By Sacha Jamal and Sachin Kohli

In the December 2006 edition of the Private Equity Alert, we profiled the recent trend towards including go-shop provisions in going-private transactions. More importantly, we noted that not all go-shop provisions are created equal and that sponsors should seek to understand their potential traps. One such trap surfaced in the litigation surrounding Aeroflex Incorporated’s recent attempt to go-private. The Aeroflex situation involves one private equity consortium utilizing a go-shop provision to “jump” another private equity consortium’s deal. The central issue in the Aeroflex litigation is whether the parties to the original deal are entitled to a full break-up fee or a reduced break-up fee.

Background of Aeroflex

On March 2, 2007, Aeroflex announced that it agreed to be acquired by affiliates of General Atlantic and Francisco Partners for $13.50 per share, or approximately $1 billion. As part of the transaction, General Atlantic and Francisco Partners agreed to a go-shop as a post-signing market check. Under the go-shop provision, Aeroflex was allowed to actively seek out alternative acquisition proposals up until and including April 18, 2007, which is referred to as the “Solicitation End Date.” After the Solicitation End Date, Aeroflex was required to cease any discussions or negotiations with any parties that were not “Excluded Parties” (discussed below) and became bound by a no-shop provision with a typical “fiduciary out.” In addition, after the Solicitation End Date, the break-up fee increased from $22.5 million to $37.5 million unless the bidder was an Excluded Party.” An “Excluded Party” is defined as any party that has made a bona fide written acquisition proposal prior to the Solicitation End Date with respect to which the Aeroflex board determines constitutes or would reasonably be expected to lead to a superior proposal that was reasonably capable of being consummated.
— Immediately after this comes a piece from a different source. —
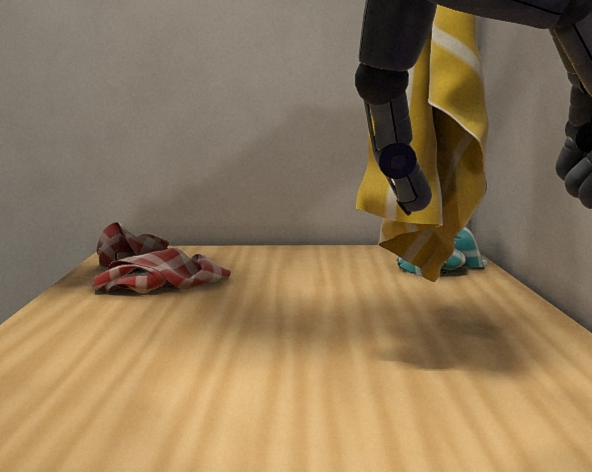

On the day before the Solicitation End Date, Veritas Capital submitted a non-binding proposal to the Aeroflex board to undertake a leveraged recapitalization of Aeroflex, in which the public stockholders of Aeroflex would (i) receive a $14.00 special cash dividend and (ii) retain an equity stub of approximately 21.2%. The Aeroflex board determined that Veritas was an “Excluded Party” for purposes of the go-shop provision, which General Atlantic and Francisco Partners disputed because, among other things, the proposal was not, in their opinion, sufficiently definitive and the proposal was conditioned on additional diligence and lacked committed equity financing (although it did have committed debt financing).
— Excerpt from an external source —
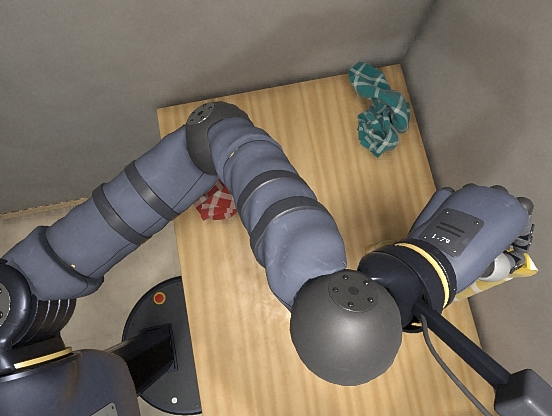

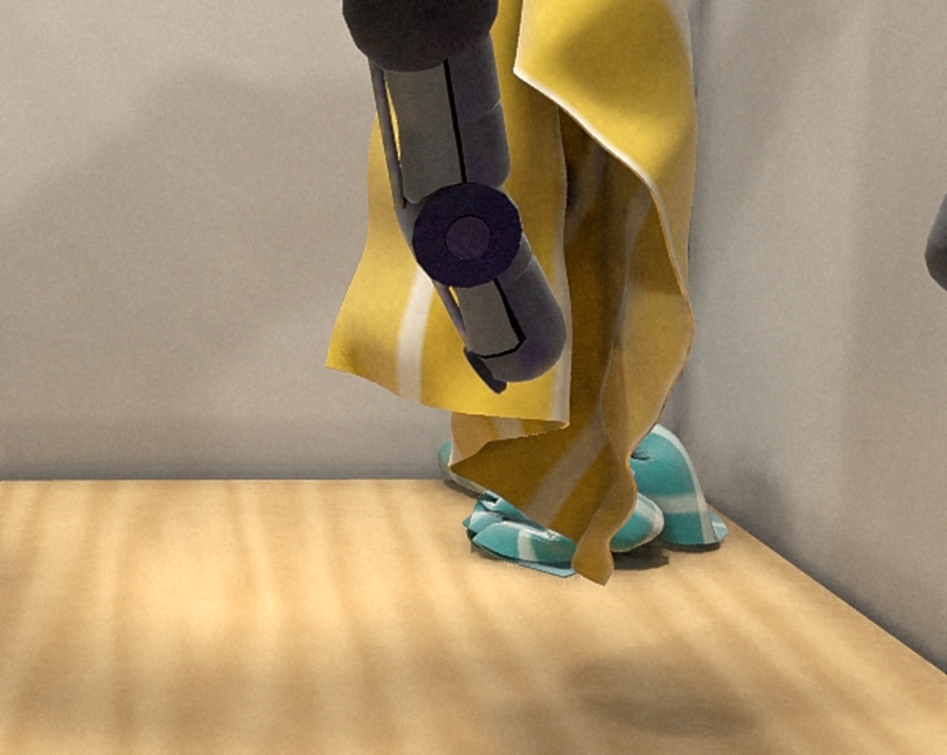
Nearly a month after the Solicitation End Date, on May 18, 2007, Veritas, along with affiliates of Golden Gate Capital and Goldman Sachs, submitted a new offer to cash out all of the stockholders for $14.50 per share. On May 25, 2007, Aeroflex terminated the General Atlantic/Francisco Partners merger agreement and entered into a new merger agreement with entities controlled by Veritas. Also on that same day, Aeroflex paid the reduced $22.5 million break-up fee to General Atlantic and Francisco Partners based on the argument that (i) the new proposal was a Veritas proposal (even though affiliates of Golden Gate Capital and Goldman Sachs provided guarantees for, and are expected to contribute, $200 million of the $372 million of the equity capital to the acquisition entity at closing) and that (ii) Veritas is an Excluded Party. However, General Atlantic and Francisco Partners claim that they are entitled to the higher $37.5 million break-up fee based on the argument that (i) Veritas should never have been considered an Excluded Party because the original Veritas proposal would not reasonably be expected to lead to a superior proposal; (ii) Veritas withdrew and replaced its original proposal by making a new proposal with a different structure, so even if Veritas were to be considered an Excluded Party under the original Veritas proposal, this withdrawal should have revoked its Excluded Party status; and (iii) Golden Gate Capital and Goldman Sachs were not a party to the original Veritas proposal and, therefore, are not Excluded Parties.

Advice for the Future

A sponsor signing up an initial deal (which we call the “initial sponsor,” as opposed to the sponsor jumping the deal, which we call the “interloper sponsor”) can learn the following lessons from Aeroflex:
  • Hard Stop - To help bring more certainty for the initial sponsor in a go-shop provision, the initial sponsor may want to consider using a “hard stop” for the go-shop period. Essentially, this eliminates the Excluded Party definition because a new deal qualifies for the reduced break-up fee if it is signed by a certain date - without exception. This result is rare, and, in our 2006 survey of Sponsor-Backed Going Private Transactions, we noted that only 8% of go-shop transactions surveyed had a “hard stop.” Also, a selling company may ask for a longer go-shop period in exchange, but if the additional days are kept to a minimum, this may be a worthwhile trade for the initial sponsor.
  • Secondary Hard Stop - One complaint from the initial sponsor in the Aeroflex case is that the interloper sponsor made its offer and then there was silence for almost a month. The initial sponsors in Aeroflex are using this fact to argue that the interloper sponsor ceased to be an Excluded Party. One alternative for an initial sponsor that is unable to obtain a hard stop for the go-shop period is to have a hard stop on how many days after the end of the go-shop period an interloper sponsor can be considered an “Excluded Party” without the merger agreement being terminated. Of course, this approach could possibly backfire if an interloper sponsor applies pressure on the selling company to terminate the initial sponsor’s merger agreement to qualify for the reduced break-up fee.
  • Percentage Test - Another approach is to specify a percentage of the equity that must come from the Excluded Party in the final interloping group to qualify for the lower break-up fee.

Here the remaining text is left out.